BigBand Networks Announces Investment From AOL Time Warner Ventures - $60 million in Series C money led by AOL. BigBand makes a router optimized to handle the integrated video, audio and data needs of MSOs, with VOD being a featured application.

Let's see - $106 million of this went to Bay Area companies. How about allocating marketing dollars for some San Francisco 1999 dot.com style parties? They were fun...


The Merger Unmerges...

Thursday, as expected, the FCC officially voted 4-0 to reject "The Merger" (that EchoStar / DirecTV one). The Justice Dept. has yet to weigh in. But Justice is reportedly going to reject it as well.

So, it is pretty much dead. Or is it...

EchoStar and DirecTV are promising to adjust the deal to make it more attractive to regulators. And EchoStar's Charlie Ergen is a very resourceful and persistent Chairman/CEO.

If the deal does wind up sleeping with the fishes stand by for some nasty litigation.

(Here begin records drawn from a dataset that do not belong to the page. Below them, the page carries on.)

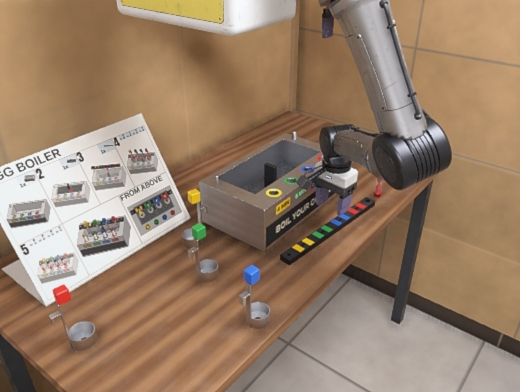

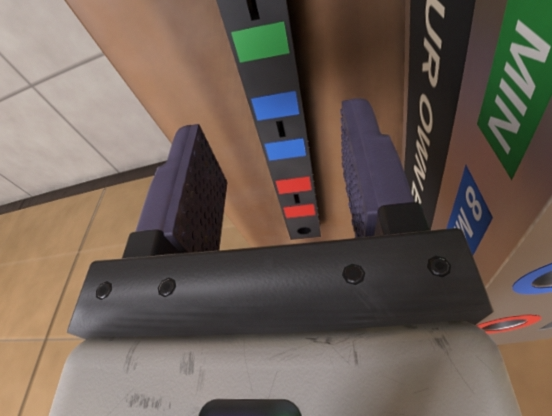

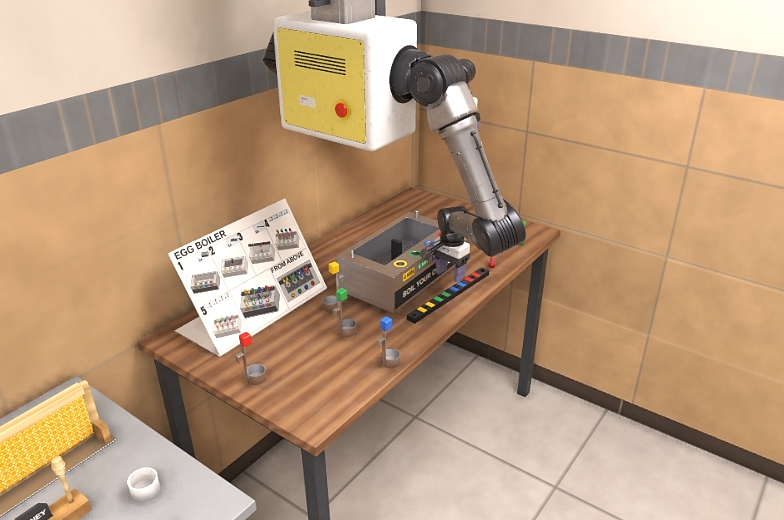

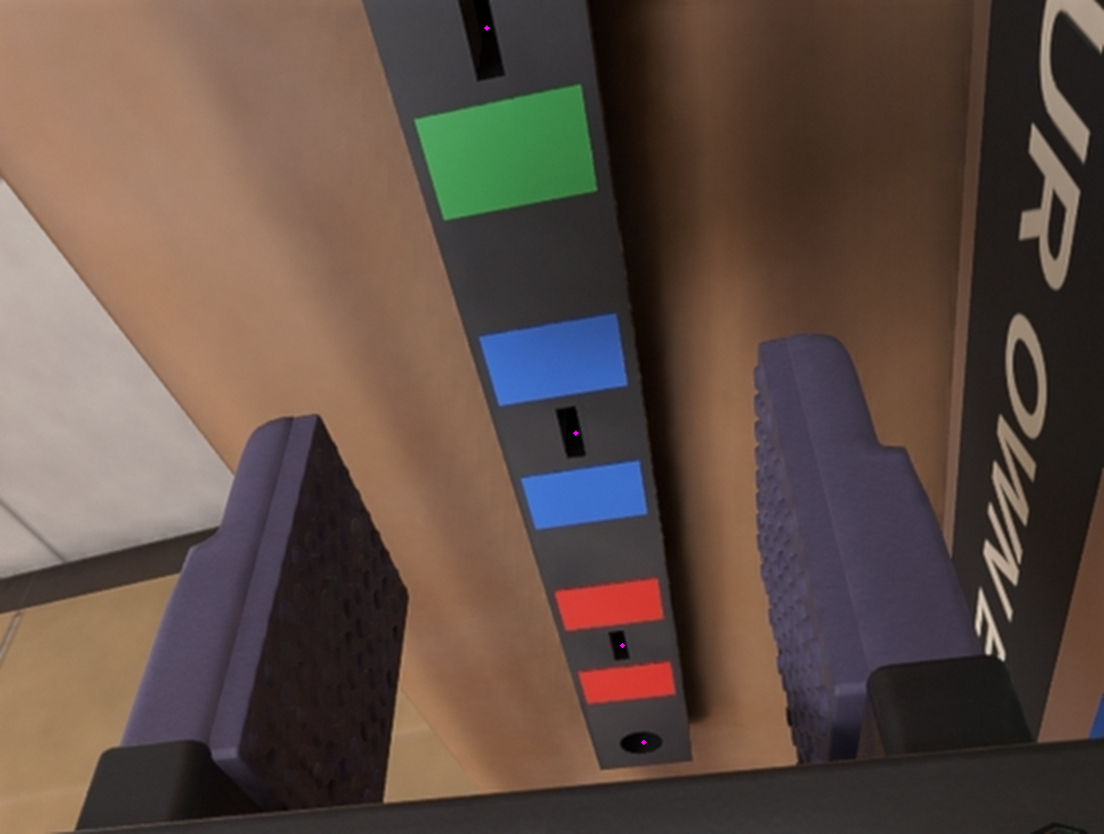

Witness Echostar's $5 billion breach-of-contract lawsuit against News Corp. after their 1997 almost-merger (ultimately settled out of court).

As to what this means... since DBS has been doing the "getting out and pushing" on deploying advanced TV services (PVR and ITV) it means that overall (by MSOs and DBS) new TV tech will:

(a) Be deployed less because the unmerged EchoStar and DirecTV are less able to "get out and push"

(b) Be deployed at the same rate because EchoStar and DirecTV will return to competing with each other

(c) Be deployed more because Rupert Murdoch will now buy DirecTV (like he wanted to in the first place, only now on his terms) and "BSkyB-ize" it, forcing EchoStar and the MSOs to respond

(d) Absolutely some of the above

If I have to say, I'll say (c) (if I really have to).